Ainsi, nous avons procédé à des recherches de poste compatibles avec votre qualification et votre expérience sur d'autres chantiers au sein de Quille Construction qui se sont révélées infructueuses.
De plus, à travers l'accord d'entreprise relatif à la pérennisation de l'emploi sur le chantier de l'EPR, un forum emploi a été organisé le 22 novembre 2011, destiné à faire se rencontrer les recruteurs des entreprises de Bouygues Construction et les collaborateurs en contrat à durée de chantier pour pérenniser l'emploi au sein du Groupe Bouygues Construction.

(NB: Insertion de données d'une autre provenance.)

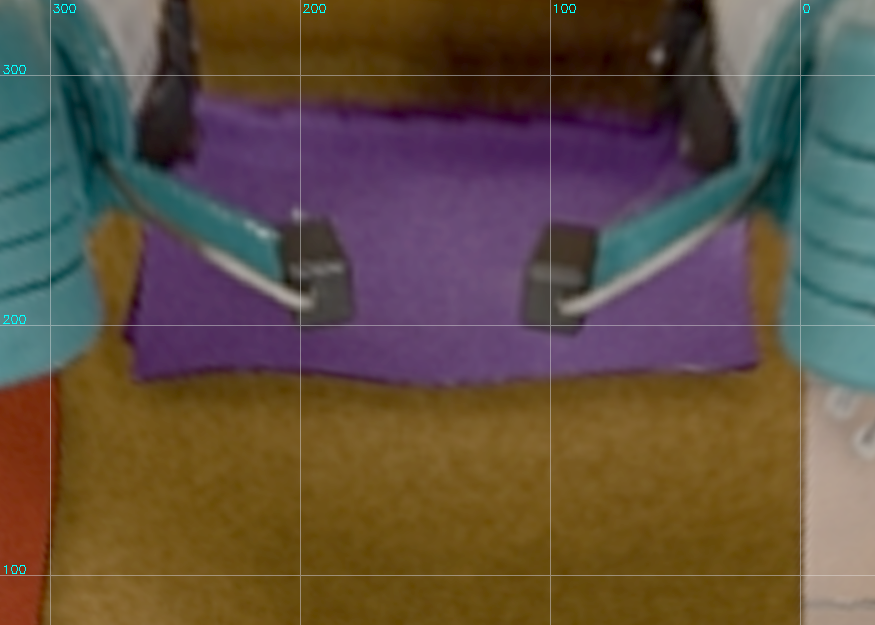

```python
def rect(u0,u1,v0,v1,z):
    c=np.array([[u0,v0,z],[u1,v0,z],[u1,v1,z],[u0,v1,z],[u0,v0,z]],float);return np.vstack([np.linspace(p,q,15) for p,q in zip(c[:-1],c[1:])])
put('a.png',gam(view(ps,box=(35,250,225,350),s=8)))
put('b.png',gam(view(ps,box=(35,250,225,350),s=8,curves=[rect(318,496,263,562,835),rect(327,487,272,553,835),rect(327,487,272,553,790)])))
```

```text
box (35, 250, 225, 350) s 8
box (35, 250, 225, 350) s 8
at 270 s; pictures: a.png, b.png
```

Enfin, dans le cadre de ce même accord et conformément à l'engagement pris par l'entreprise dans le cadre de l'EDEC, Engagement et Développement des Emplois et de Compétences, vous avez été reçu par le référent emploi du chantier et avons avec votre accord transmis votre fiche d'intention relatant votre parcours sur le chantier et vos attentes en termes de reclassement à l'Equipe Emploi Formation en charge de reclassement des salariés du chantier.
Malgré toutes ces démarches et pour faire suite à notre entretien et à la consultation du comité d'entreprise lors de sa réunion du 20 décembre 2011, nous sommes contraints de vous notifier, par la présente, votre licenciement pour fin de chantier.

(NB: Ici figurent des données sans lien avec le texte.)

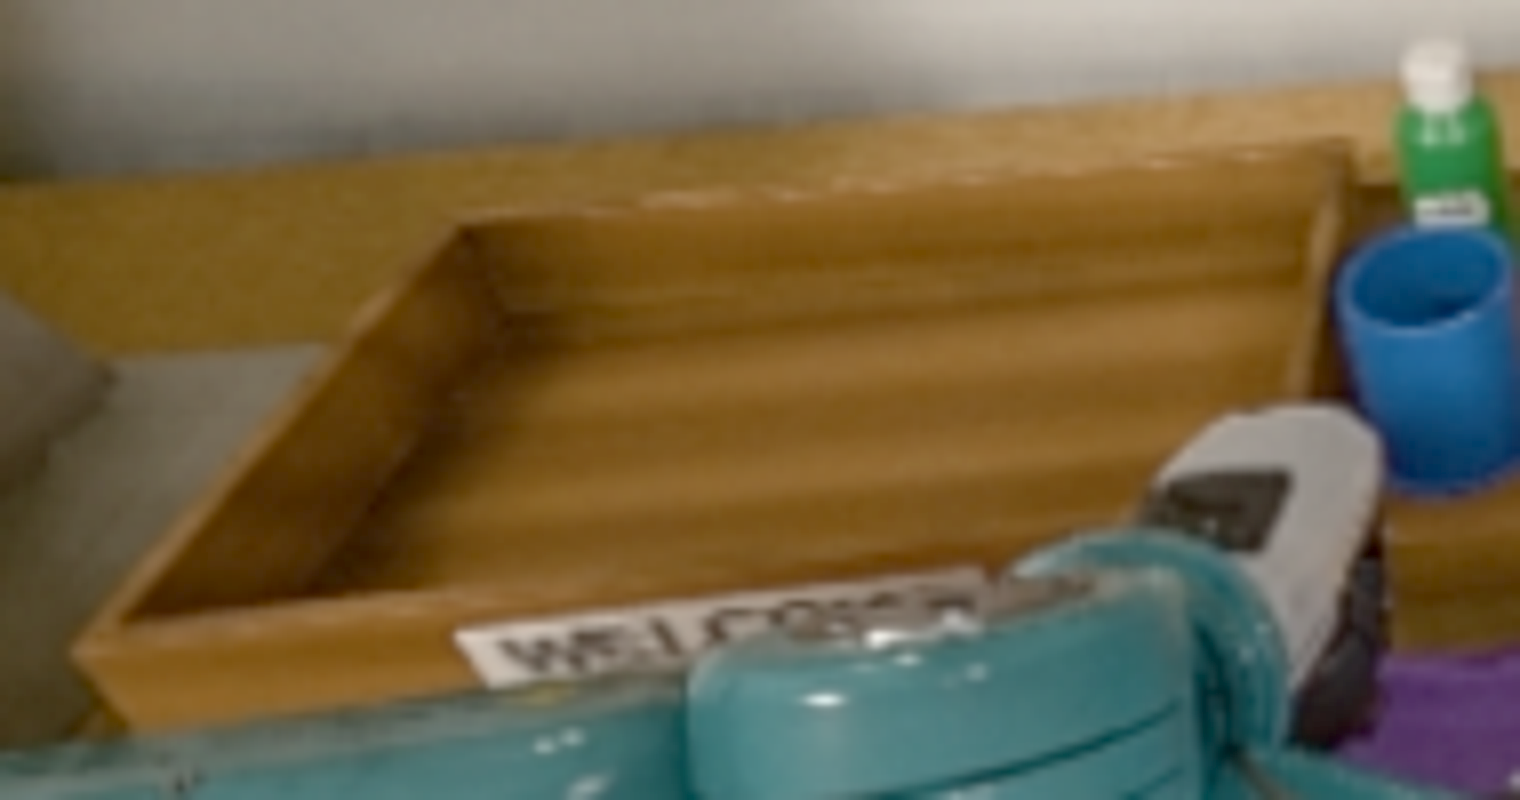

Conformément aux dispositions de la convention collective qui régit nos rapports, nous vous confirmons que la durée de votre préavis est de deux mois. Nous vous demandons d'effectuer ce préavis qui prendra effet le 11 février 2012, date de présentation de la présente lettre à votre domicile et qui prendra fin le 12 avril 2012, date de fin des tâches qui sont les vôtres... ».

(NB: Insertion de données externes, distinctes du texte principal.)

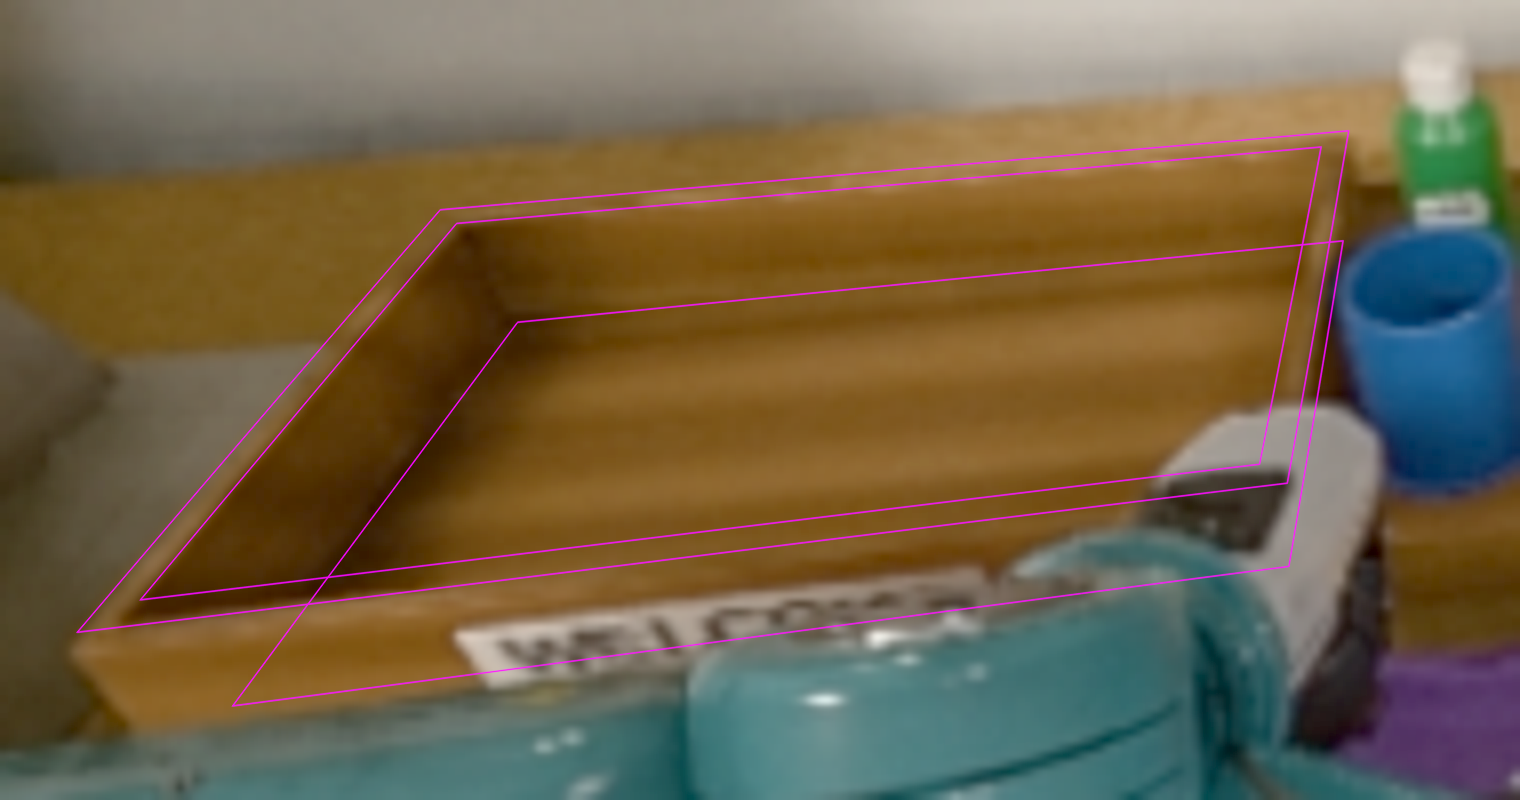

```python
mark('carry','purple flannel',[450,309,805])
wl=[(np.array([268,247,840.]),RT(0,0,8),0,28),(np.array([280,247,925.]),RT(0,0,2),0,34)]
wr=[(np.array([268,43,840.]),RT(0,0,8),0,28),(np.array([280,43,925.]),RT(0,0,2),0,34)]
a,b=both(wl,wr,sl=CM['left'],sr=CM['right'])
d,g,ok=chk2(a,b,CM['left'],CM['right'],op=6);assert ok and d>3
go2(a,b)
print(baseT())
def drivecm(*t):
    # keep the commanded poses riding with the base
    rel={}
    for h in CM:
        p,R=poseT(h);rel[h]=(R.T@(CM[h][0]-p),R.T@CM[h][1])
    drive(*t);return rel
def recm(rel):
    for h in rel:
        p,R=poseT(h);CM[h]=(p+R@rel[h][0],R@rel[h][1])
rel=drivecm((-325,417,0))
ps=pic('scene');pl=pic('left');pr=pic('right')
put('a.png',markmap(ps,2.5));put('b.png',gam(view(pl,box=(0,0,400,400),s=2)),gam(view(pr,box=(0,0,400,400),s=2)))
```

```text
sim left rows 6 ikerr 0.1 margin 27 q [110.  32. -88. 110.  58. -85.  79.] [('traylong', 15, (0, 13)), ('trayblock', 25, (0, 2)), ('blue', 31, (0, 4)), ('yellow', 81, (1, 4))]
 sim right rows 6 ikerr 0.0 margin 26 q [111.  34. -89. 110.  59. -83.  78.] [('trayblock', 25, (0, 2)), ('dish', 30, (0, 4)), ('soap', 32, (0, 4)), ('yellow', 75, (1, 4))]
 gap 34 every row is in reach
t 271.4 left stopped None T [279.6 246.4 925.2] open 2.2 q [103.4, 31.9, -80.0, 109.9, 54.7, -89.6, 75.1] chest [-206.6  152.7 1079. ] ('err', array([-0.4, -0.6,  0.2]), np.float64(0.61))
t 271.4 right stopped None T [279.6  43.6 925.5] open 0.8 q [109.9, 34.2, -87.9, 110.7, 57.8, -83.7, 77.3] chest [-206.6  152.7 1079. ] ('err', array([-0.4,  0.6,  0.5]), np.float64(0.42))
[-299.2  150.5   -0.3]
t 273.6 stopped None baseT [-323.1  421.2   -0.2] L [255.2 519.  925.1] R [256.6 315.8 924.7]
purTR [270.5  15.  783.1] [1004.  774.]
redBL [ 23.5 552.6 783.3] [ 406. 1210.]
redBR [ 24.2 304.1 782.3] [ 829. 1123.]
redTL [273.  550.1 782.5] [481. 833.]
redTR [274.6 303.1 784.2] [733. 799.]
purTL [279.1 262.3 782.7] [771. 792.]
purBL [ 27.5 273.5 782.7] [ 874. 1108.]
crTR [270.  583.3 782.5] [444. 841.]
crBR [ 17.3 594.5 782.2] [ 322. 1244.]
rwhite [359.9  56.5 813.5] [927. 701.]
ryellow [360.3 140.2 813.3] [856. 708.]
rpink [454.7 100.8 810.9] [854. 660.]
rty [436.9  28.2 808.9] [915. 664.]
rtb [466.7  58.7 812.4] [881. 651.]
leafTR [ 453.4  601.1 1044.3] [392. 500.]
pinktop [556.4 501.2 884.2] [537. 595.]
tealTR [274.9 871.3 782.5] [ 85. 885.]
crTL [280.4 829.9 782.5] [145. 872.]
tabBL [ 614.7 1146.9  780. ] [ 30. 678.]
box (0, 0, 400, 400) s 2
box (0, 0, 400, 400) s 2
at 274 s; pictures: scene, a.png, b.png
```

Motifs relatifs à M. C... : « Nous vous avons embauché le 17 mars 2008 au poste d'assistant coffreur (OE2) dans le cadre d'un contrat à durée de chantier sur le chantier de l'EPR de [...] .
Compte tenu de l'état d'avancement du chantier et notamment, la mise à disposition à notre client des différents bâtiments de l'Ilot Conventionnel et du bâtiment HQ et des mises à disposition des bâtiments HL et HN prévues respectivement en Mars et Avril 2012, et par voie de conséquence, de l'achèvement de vos tâches sur ce chantier, nous avons tenté de vous reclasser au sein de notre entreprise et même au sein de notre groupe.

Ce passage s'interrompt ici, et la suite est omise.